Comunicare in modo chiaro, accessibile e coinvolgente il contenuto del bilancio di sostenibilità significa infatti rendere tangibile il valore creato, favorire l’allineamento tra scelte aziendali e comportamenti individuali, e rafforzare la partecipazione attiva dei collaboratori alla missione dell’impresa. È in questa cornice che il bilancio da semplice documento si trasforma in strumento culturale, capace di generare senso di appartenenza e orientare l’azione collettiva verso obiettivi comuni.

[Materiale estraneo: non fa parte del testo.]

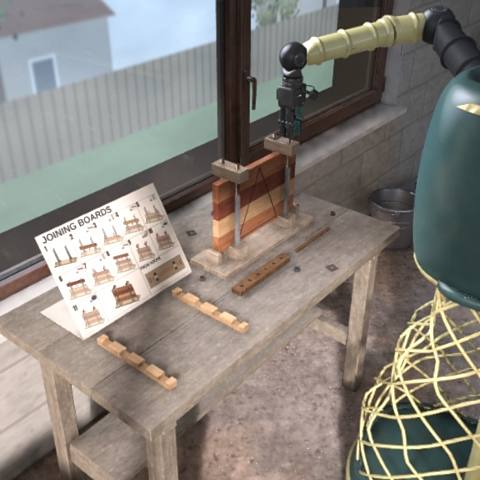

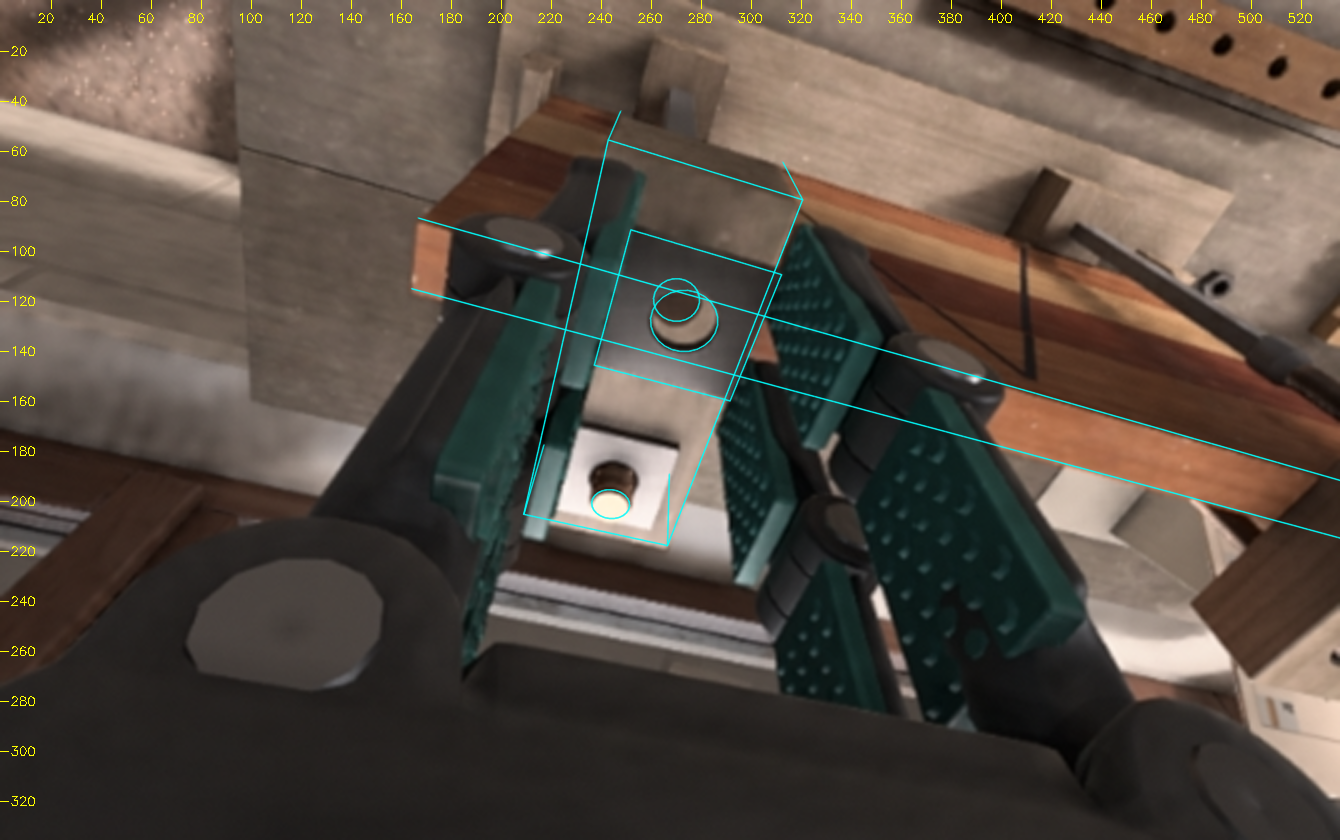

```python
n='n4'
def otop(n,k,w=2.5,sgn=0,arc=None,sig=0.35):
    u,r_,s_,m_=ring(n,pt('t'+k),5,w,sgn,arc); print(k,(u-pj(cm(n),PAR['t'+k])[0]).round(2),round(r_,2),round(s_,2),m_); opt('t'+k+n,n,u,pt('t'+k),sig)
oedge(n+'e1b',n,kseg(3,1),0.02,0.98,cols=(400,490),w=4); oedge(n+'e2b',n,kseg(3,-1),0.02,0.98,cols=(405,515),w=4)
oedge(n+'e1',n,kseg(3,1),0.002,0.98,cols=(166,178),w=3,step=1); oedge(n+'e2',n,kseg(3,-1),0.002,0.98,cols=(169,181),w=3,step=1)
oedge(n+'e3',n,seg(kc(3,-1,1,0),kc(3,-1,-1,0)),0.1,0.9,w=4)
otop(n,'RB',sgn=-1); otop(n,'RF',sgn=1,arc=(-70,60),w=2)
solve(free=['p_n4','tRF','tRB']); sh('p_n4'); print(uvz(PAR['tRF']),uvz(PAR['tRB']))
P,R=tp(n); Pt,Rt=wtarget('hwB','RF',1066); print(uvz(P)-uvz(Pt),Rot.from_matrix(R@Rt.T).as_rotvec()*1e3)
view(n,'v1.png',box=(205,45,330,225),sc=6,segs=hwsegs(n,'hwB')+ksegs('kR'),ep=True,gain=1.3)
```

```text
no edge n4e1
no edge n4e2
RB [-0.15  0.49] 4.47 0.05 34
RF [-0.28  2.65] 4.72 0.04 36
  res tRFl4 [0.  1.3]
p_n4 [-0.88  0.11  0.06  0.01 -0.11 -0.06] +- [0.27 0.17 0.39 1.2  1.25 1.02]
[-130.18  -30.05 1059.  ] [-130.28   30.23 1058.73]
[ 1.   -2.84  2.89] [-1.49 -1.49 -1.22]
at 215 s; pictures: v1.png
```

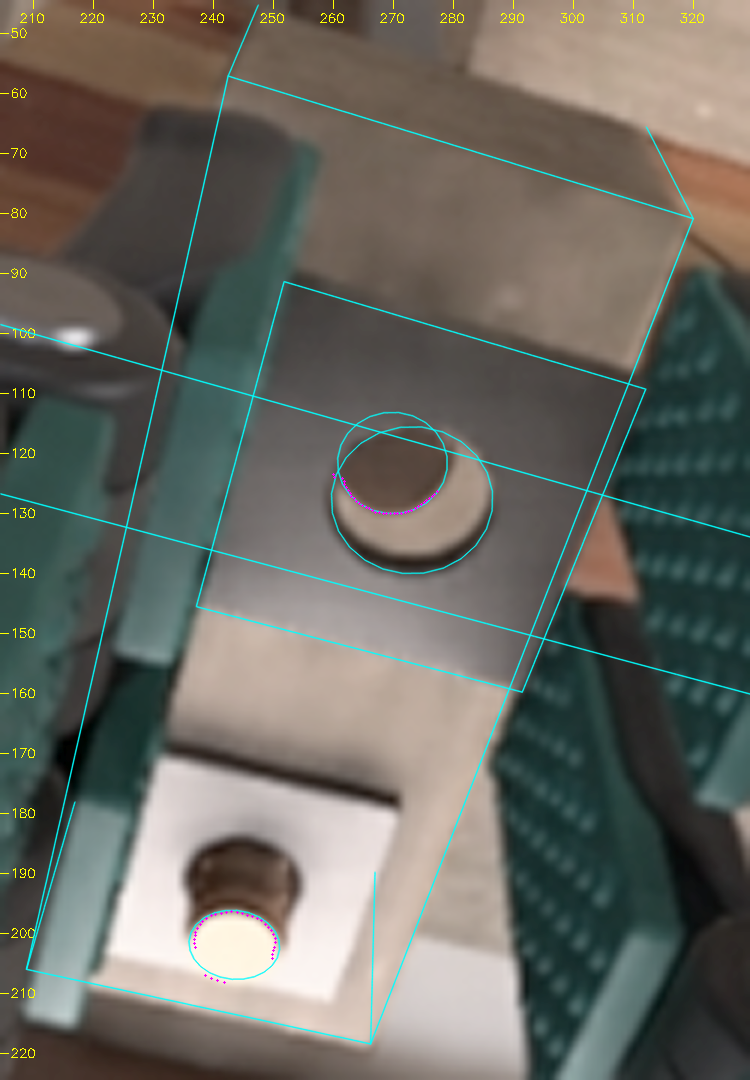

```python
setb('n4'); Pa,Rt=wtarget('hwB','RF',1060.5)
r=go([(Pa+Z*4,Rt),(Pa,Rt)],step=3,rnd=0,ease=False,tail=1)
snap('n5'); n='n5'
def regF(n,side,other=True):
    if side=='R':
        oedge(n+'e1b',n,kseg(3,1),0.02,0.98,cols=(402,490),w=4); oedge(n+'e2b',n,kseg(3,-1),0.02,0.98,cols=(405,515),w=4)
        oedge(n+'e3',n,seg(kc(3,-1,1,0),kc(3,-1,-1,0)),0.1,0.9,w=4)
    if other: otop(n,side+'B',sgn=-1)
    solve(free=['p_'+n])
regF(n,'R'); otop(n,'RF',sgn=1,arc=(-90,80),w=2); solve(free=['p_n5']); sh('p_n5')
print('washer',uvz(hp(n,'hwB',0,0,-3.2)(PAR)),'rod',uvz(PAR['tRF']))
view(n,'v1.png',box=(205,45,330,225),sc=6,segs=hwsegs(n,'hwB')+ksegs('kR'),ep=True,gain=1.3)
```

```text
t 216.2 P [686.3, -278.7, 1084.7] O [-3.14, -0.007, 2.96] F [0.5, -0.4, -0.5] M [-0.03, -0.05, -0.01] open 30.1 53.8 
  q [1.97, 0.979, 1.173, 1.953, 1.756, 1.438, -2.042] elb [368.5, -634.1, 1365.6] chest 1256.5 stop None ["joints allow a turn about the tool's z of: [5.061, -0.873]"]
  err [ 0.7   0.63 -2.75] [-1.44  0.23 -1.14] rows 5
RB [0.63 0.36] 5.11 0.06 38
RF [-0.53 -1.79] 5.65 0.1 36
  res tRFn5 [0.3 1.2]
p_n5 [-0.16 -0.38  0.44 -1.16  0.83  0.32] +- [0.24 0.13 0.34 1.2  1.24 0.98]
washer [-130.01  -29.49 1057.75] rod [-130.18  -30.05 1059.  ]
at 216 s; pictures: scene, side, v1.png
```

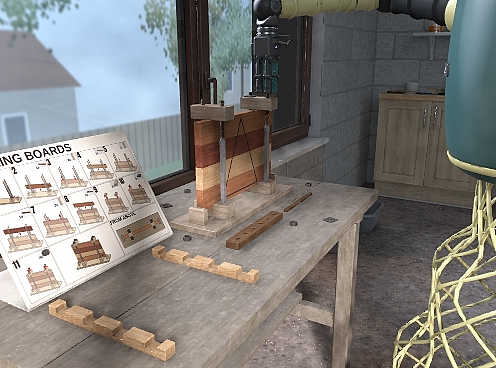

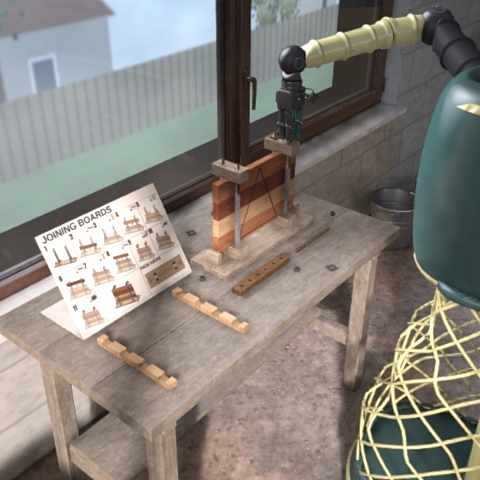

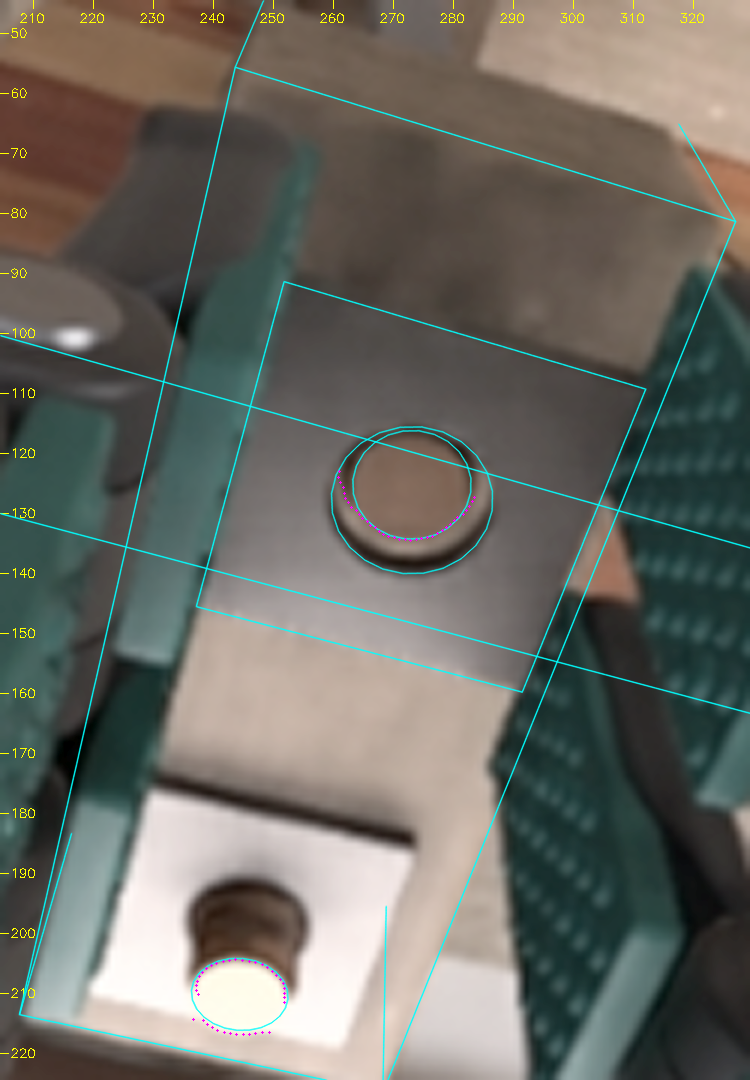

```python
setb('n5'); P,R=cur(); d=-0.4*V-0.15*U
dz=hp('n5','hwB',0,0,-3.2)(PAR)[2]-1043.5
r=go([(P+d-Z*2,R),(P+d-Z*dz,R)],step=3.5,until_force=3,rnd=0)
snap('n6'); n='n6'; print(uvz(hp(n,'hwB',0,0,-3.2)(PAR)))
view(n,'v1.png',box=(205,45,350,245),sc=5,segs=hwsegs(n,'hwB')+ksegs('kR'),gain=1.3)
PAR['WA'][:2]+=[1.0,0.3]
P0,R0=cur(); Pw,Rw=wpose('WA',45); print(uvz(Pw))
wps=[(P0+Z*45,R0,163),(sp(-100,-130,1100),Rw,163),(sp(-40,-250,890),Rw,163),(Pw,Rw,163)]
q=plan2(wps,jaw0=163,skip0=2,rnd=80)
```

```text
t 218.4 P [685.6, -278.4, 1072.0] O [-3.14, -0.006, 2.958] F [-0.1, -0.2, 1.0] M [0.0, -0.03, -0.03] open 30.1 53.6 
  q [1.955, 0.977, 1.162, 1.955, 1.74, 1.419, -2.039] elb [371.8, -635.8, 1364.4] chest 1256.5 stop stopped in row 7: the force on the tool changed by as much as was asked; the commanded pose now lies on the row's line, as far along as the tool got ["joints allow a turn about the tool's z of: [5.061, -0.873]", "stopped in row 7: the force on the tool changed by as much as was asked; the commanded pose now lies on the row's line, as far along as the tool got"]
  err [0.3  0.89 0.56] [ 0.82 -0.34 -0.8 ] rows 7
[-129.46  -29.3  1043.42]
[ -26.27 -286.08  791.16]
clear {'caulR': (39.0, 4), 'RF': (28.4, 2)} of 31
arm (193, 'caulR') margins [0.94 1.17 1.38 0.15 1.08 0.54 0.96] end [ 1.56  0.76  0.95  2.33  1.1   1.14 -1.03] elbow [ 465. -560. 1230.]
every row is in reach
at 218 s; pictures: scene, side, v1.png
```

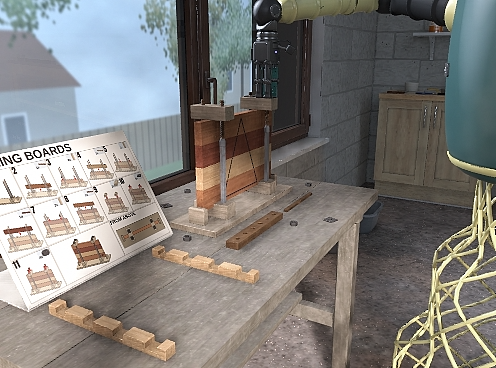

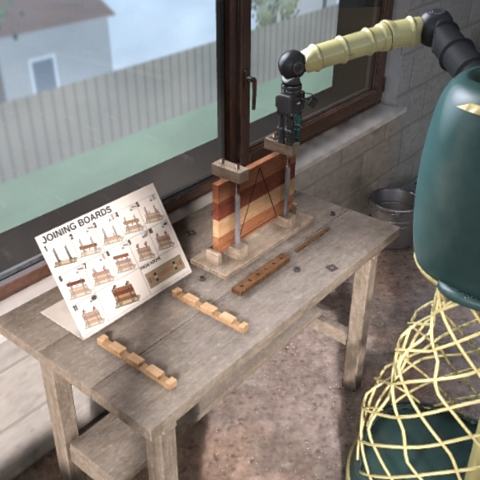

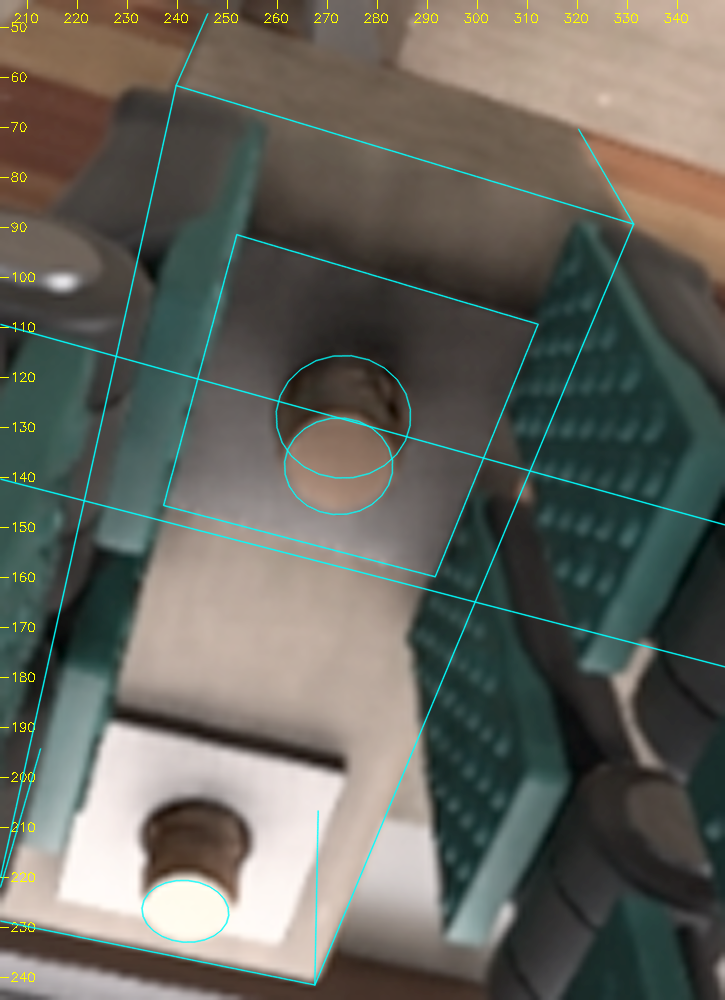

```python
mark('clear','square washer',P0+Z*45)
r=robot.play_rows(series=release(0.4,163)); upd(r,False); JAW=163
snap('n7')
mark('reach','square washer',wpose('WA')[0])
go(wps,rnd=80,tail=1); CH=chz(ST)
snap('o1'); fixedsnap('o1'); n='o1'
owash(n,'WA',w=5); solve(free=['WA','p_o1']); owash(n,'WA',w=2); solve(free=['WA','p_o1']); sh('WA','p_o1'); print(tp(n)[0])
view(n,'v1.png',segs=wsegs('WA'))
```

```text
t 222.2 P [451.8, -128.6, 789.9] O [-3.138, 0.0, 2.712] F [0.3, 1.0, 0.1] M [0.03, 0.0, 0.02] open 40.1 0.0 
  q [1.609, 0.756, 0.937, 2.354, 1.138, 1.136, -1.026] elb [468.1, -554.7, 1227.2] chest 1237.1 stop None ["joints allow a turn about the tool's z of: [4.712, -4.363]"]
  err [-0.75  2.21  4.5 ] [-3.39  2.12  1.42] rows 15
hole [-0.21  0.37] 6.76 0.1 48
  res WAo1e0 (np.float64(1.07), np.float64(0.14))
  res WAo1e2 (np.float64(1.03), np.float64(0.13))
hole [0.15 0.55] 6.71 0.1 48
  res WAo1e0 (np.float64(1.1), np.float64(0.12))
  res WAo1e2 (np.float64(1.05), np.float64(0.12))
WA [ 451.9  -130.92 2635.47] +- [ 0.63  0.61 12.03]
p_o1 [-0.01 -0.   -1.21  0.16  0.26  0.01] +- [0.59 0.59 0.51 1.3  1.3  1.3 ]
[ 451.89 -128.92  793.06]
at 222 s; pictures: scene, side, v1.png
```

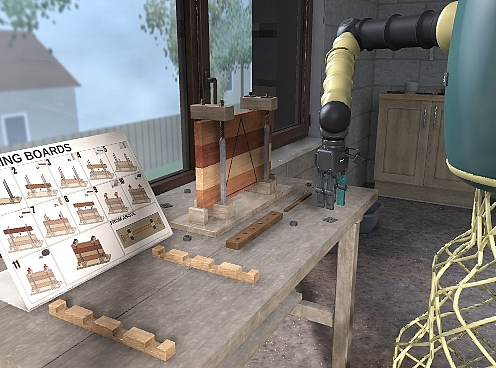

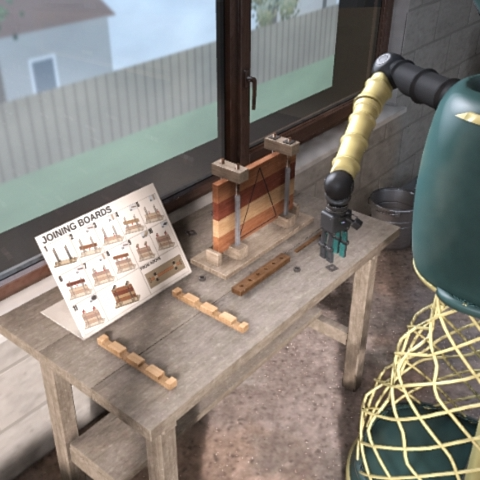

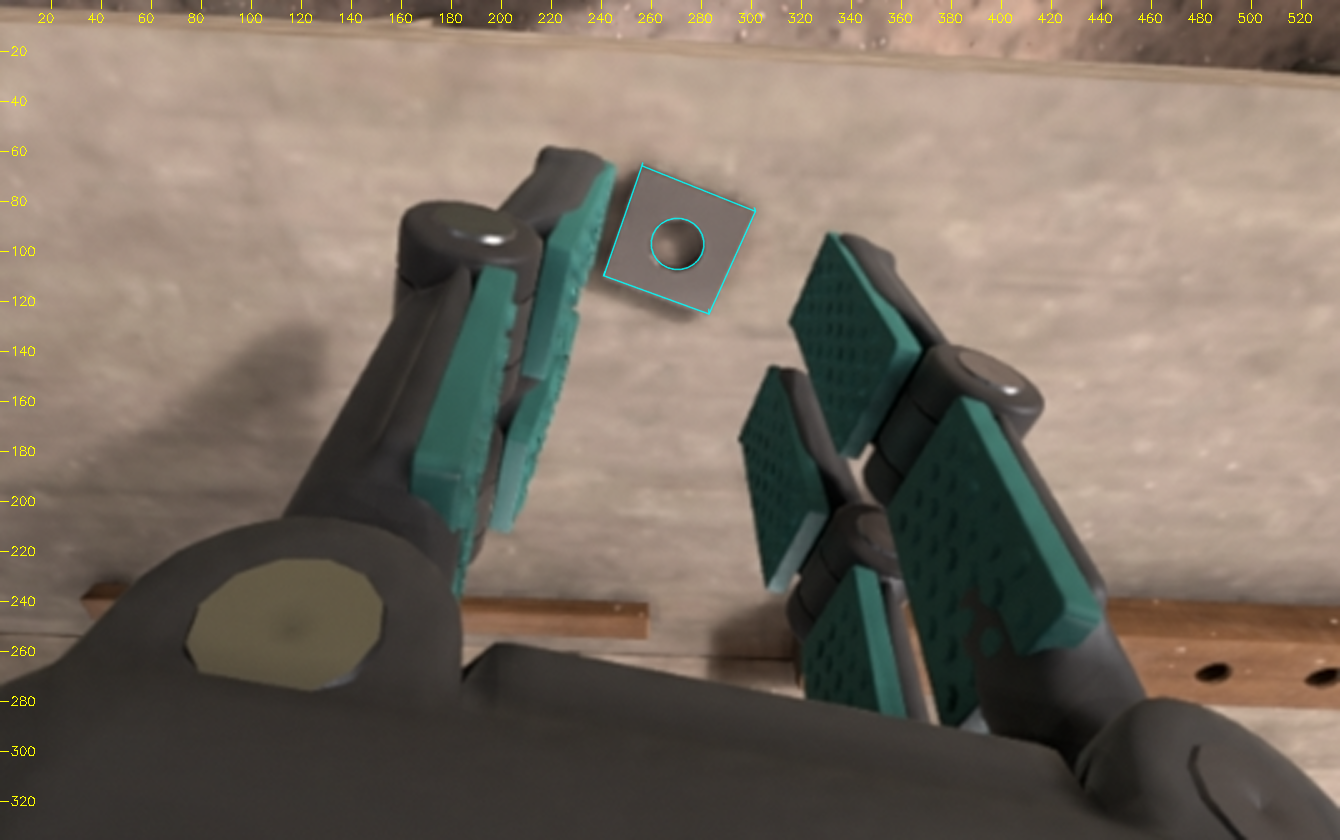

Comunicare il bilancio di sostenibilità in azienda, consigli e riflessioni

Andrea Zuanetti

Della necessità di comunicare il bilancio di sostenibilità in azienda e di come fare ne abbiamo parlato con Andrea Zuanetti, CEO e co-fondatore di Up2You, la startup che aiuta le aziende a disegnare e seguire percorsi di sostenibilità.

Qual è il ruolo strategico della comunicazione interna nella valorizzazione del bilancio di sostenibilità?

«Prendiamo l’azienda X, che lavora mesi e mesi per redigere il proprio bilancio di sostenibilità. Bilancio pronto, lo mette come pdf sul sito, fa un comunicato stampa ed esce su qualche testata, lo condivide con gli investitori e su LinkedIn. Ad eccezione di chi ha collaborato alla realizzazione del documento, quanti degli altri dipendenti lo consulteranno? Eppure sono proprio loro che hanno reso possibili quei risultati.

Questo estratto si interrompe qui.